The Dark by Lemony Snicket, illustrated by Jon Klassen; Little Brown; $16.99

Who Says Women Can’t Be Doctors? by Tanya Lee Stone, illustrated by Marjorie Priceman

Award-winning author Tanya Lee Stone (Almost Astronauts, The Good, the Bad, and the Barbie) brings her nonfiction expertise to picture books. In Who Says Women Can’t Be Doctors? Stone tells the fascinating story of Elizabeth Blackwell, the first woman to graduate from medical school and practice as a doctor. I’m not normally a huge fan of nonfiction picture books, but Stone’s narrative isn’t too long, and it flows like a bedtime story. She leaves the extra facts and specific details for her author’s note, and keeps the text appropriately simple.

Even if I didn’t love the text, I would buy this book based on the illustrations alone. Two-time Caldecott Honor winner, Marjorie Priceman brings the text to life with bright and whimsical illustrations. This book is the perfect introduction to nonfiction for the 3-6 year old crowd.

— Erin

Who Says Women Can’t Be Doctors?: The Story of Elizabeth Blackwell by Tanya Lee Stone, illustrated by Marjorie Price; Henry Holt & Company; $16.99

Winter is on the way!

It’s taken quite a long time this year, but the air is finally chilly enough outside to start reading books about winter. One of my favorites of this upcoming season is Eileen Spinelli’s Cold Snap. It’s perfect for sharing with your loved ones as a fire roars in your fireplace (or, if you’re like me, the electric baseboard heaters warm the room) and you sip on some toasty hot chocolate.

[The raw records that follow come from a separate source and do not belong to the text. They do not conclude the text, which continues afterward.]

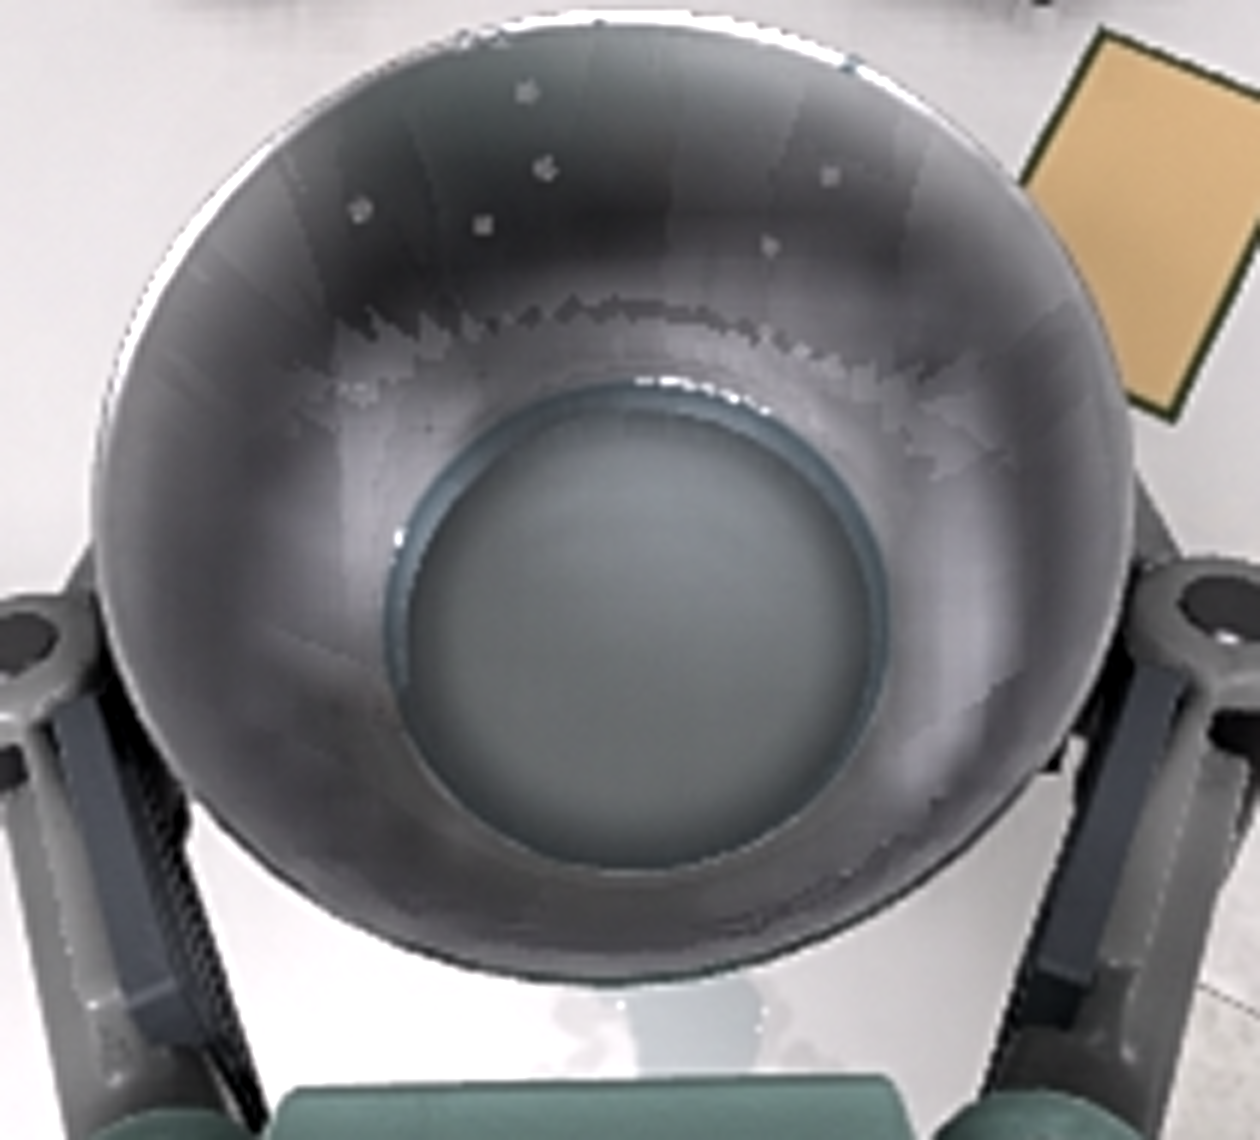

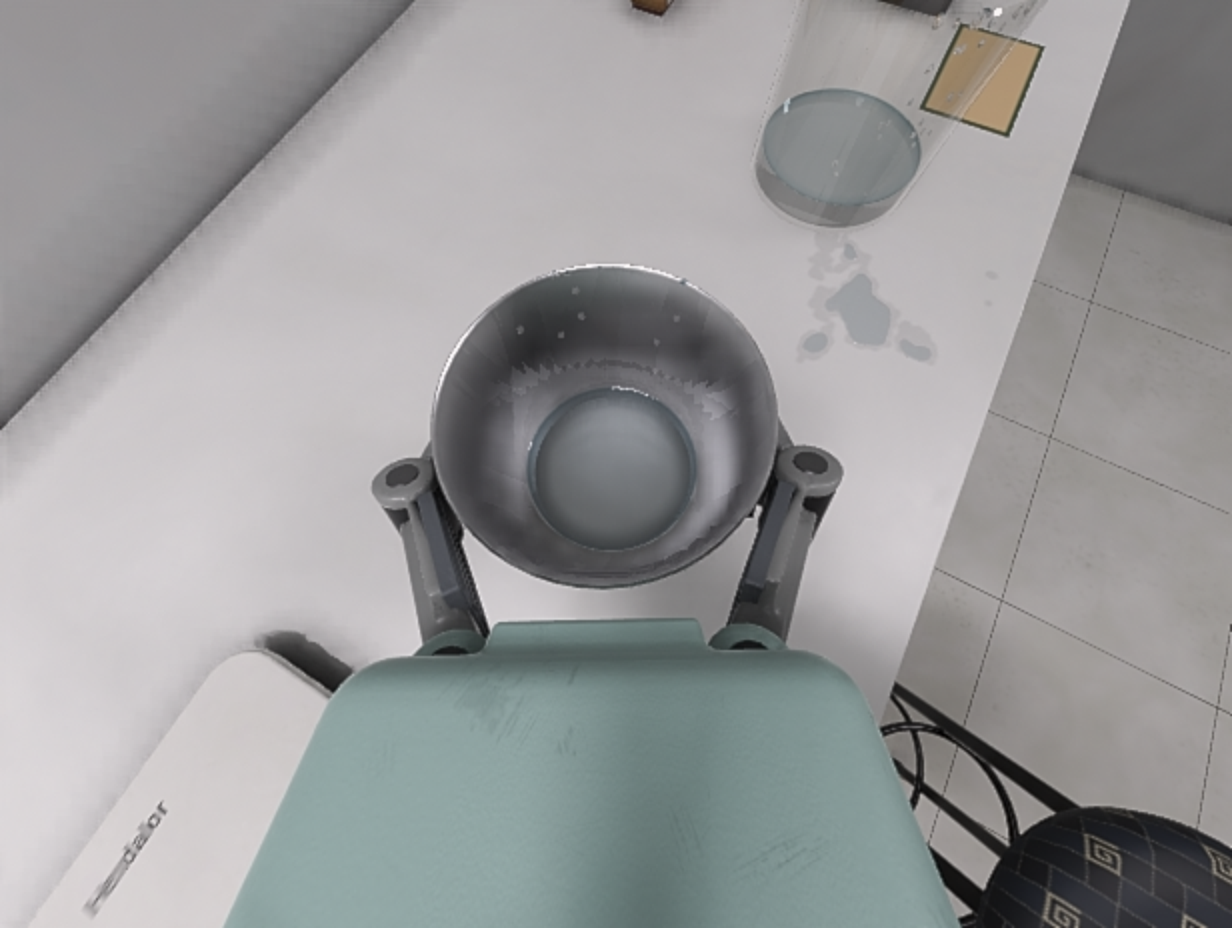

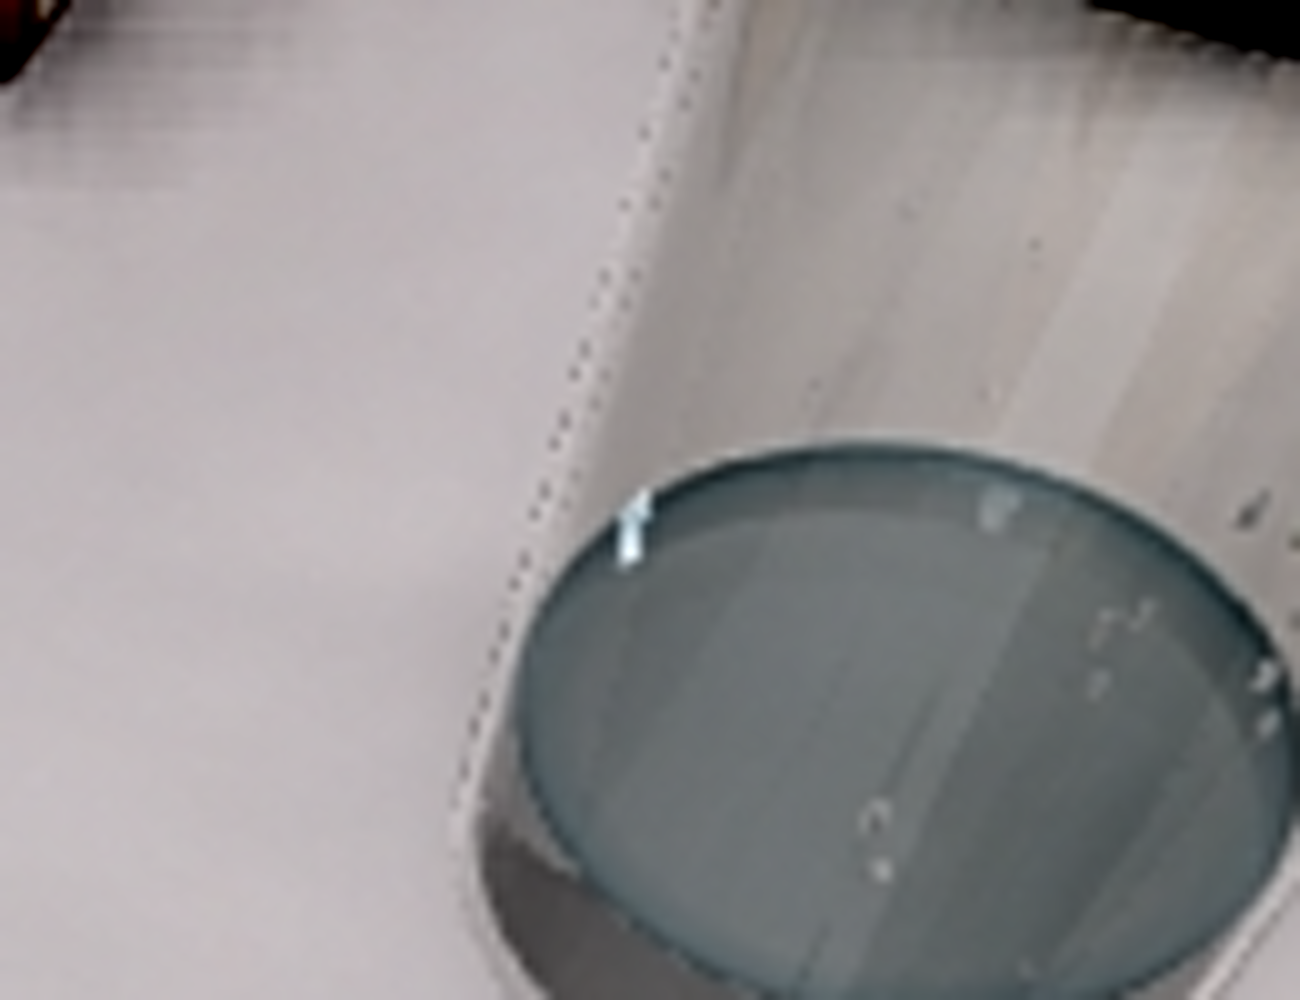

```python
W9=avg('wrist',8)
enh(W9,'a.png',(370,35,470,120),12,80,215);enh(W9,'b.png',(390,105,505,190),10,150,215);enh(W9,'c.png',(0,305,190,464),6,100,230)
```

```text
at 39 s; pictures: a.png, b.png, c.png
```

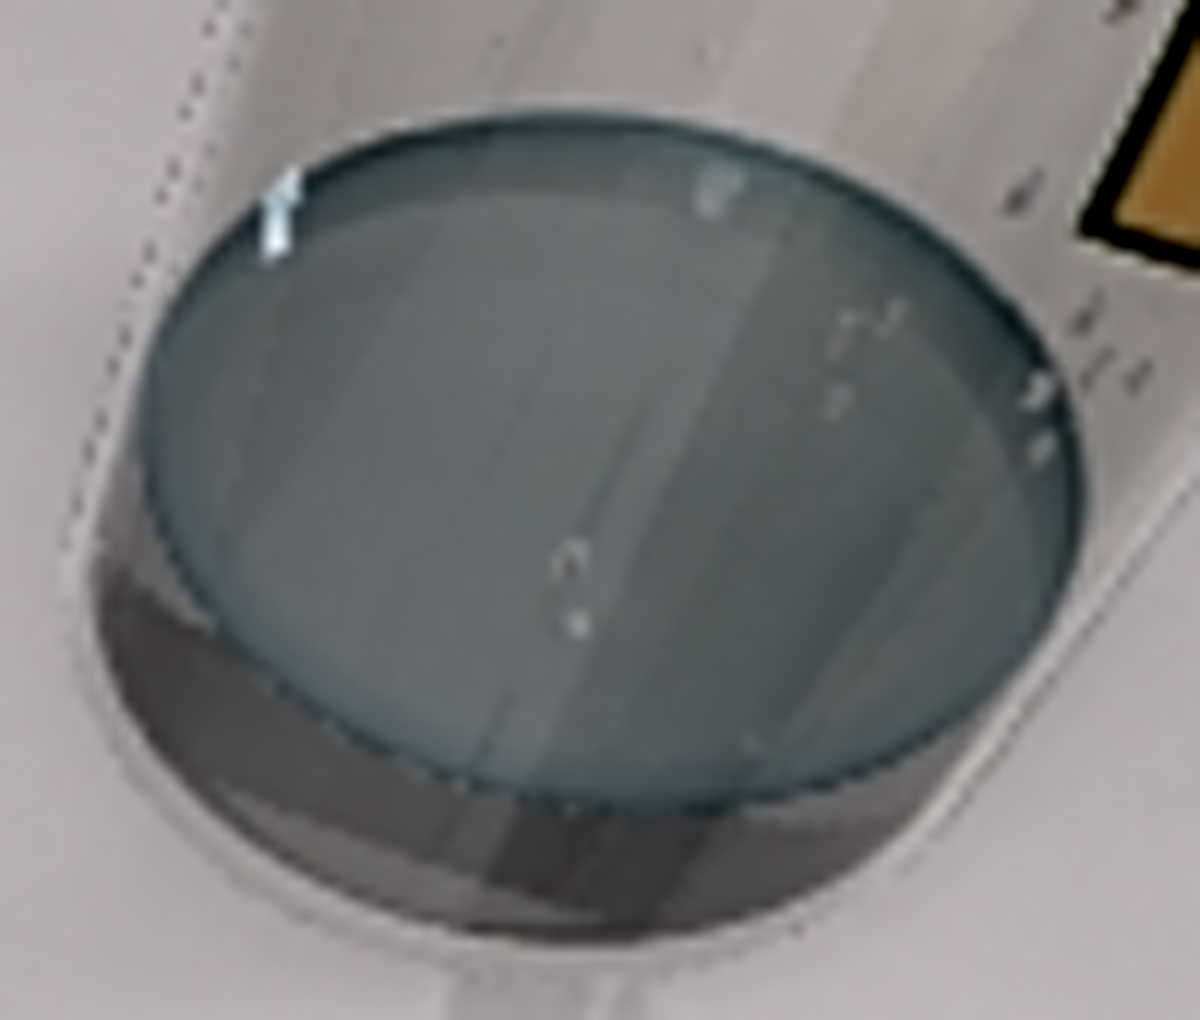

The story is the perfect mixture of cozy and sweet, perfect for reading on a chilly day. Included is a recipe for Miss Dove’s Sugar-on-Snow Candy, which would be great to make after reading the story! Yum! The temperature in Toby Mills is COLD and as each day passes, it just gets colder and colder. Icicles are hanging from the General Toby’s statue and no one can seem to get warm. Everyone is discouraged and lonely and COLD, until the Mayor’s wife has a brilliant idea, bring the entire town together for a fun surprise to ride out the cold snap.